Las palmeras de la entrada eran la primera del montón. Eran una reproducción exacta. No había lugar para la duda. Aquel hombre era un verdadero maestro en el manejo de aquellas ceras de colores. Había sabido transmitir su movimiento, su robustez y su hermosura. La siguiente era una panorámica de la ciudad desde Gibralfaro con un sol que se bañaba en los tejados y jugaba en la Alameda. Y la siguiente un atardecer sobre el mar salpicado de amarillos, rojos intensos y destellos sobre las olas, luego una cascada envuelta por un paisaje amazónico, un molino de viento sobre un campo de trigo y un desierto de arena. Los sueños de mi hermano yacían sobre las láminas de aquel desconocido. La gran muralla china. Las pirámides de Egipto. Invité a mi hermano a compartir la presentación pero me dijo que ya las había visto ni se sabe las veces. Aun así me las fue sujetando según las pasaba para rehacer el montón. El Taj Mahal en India. Un paisaje helado. Una casa típica nipona con un jardín de bambú y un estanque con peces de colores. Una roca muy grande que está en Australia y de la que no recuerdo el nombre.

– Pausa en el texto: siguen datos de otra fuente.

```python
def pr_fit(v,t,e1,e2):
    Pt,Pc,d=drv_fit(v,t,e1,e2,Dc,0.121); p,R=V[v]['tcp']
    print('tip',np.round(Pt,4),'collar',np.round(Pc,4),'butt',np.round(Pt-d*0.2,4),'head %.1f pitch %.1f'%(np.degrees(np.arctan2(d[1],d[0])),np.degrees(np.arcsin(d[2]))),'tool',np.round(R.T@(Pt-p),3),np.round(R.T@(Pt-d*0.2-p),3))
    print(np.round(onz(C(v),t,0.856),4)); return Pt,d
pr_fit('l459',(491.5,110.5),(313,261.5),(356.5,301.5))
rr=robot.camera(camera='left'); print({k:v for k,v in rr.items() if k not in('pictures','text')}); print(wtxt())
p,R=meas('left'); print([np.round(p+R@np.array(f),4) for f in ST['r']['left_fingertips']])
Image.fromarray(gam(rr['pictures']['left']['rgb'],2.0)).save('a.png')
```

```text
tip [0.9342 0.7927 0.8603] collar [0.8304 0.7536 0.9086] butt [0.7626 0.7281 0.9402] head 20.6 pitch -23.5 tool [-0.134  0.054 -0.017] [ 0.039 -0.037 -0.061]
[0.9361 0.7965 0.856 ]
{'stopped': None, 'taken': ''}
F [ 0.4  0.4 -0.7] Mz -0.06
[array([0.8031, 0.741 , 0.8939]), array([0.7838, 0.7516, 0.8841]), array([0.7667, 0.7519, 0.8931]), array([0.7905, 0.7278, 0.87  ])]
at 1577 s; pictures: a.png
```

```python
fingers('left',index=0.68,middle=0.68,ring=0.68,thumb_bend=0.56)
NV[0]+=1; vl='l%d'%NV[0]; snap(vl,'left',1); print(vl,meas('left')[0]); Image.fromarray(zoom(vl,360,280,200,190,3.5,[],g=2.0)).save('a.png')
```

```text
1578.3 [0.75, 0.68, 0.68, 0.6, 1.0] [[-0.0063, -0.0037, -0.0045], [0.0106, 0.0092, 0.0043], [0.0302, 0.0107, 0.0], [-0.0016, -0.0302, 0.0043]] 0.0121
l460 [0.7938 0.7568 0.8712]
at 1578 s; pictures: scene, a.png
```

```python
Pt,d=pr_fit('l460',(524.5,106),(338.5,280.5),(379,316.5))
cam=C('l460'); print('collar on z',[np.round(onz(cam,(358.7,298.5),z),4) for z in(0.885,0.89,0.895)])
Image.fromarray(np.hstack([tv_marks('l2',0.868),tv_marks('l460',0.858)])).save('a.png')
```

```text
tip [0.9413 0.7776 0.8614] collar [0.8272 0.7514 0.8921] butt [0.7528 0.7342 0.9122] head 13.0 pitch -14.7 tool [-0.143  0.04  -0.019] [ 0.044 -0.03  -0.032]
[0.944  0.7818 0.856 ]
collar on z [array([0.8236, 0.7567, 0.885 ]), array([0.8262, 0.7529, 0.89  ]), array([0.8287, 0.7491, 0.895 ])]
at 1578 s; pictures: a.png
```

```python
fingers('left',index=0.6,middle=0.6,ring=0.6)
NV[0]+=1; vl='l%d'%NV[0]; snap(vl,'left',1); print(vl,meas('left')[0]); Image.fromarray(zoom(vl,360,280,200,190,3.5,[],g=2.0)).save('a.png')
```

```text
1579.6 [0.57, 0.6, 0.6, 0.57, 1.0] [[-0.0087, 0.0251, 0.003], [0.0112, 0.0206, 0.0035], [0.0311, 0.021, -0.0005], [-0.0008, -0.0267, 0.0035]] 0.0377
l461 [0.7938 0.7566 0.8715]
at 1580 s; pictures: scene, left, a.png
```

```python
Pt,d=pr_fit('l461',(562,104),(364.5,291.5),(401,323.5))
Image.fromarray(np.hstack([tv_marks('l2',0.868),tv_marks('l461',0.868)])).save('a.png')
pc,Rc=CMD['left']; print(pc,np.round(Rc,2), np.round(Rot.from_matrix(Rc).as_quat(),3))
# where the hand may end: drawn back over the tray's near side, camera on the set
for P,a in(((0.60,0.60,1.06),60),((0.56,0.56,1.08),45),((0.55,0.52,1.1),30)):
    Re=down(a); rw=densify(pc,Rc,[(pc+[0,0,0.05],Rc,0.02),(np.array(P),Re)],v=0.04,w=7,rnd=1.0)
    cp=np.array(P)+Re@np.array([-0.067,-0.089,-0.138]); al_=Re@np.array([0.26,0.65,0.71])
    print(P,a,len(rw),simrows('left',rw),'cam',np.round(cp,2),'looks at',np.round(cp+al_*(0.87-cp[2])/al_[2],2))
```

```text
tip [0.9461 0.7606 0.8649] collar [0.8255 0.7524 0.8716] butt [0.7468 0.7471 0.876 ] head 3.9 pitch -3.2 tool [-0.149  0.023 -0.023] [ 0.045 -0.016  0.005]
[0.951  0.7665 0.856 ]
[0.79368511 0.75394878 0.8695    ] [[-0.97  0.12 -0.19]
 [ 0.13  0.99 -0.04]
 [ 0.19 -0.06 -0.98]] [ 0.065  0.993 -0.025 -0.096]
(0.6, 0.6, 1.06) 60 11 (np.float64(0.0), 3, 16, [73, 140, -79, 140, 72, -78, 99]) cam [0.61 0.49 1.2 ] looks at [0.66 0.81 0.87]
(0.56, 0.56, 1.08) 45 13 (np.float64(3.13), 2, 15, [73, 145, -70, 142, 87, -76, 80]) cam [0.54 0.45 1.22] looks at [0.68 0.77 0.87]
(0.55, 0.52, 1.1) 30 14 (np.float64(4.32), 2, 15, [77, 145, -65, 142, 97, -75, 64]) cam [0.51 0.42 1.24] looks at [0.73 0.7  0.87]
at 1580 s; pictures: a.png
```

Se hizo de noche. Una enfermera entró para recordarme que el horario de visitas se había terminado hacía más de dos horas al tiempo que daba las pastillas a mi hermano y comprobaba que efectivamente la medicación hacía su viaje por el sistema digestivo y no por debajo de la cama. Rogué para que se saltase las estrictas normas y me autorizó con uno de esos formularios de sonrisa y guiño. Se lo devolví debidamente firmado y me recordó al marcharse la letra pequeña. -Por favor, no hagáis ruido o me meteréis en un buen lío. Para salir tengo que abrirte, búscame, estaré en el control.- Asentí pese a que conocía el código de la puerta y salió cerrando la puerta despacio.
Mi hermano acabó involucrándose en mi tarea al borde de la cama. Aderezó con mil historias cada una de los lugares, cada paisaje y cada atardecer contenido en aquellas láminas. Nuestras siluetas se fundieron en un hombro con hombro y cabeza con cabeza, como exhaustos por el largo camino. Y no sé si guardó en su corazón aquello. Yo por mi parte sí que lo hice. En cierto modo, aquella tarde y desde aquella habitación viajé con mi hermano por todo el planeta.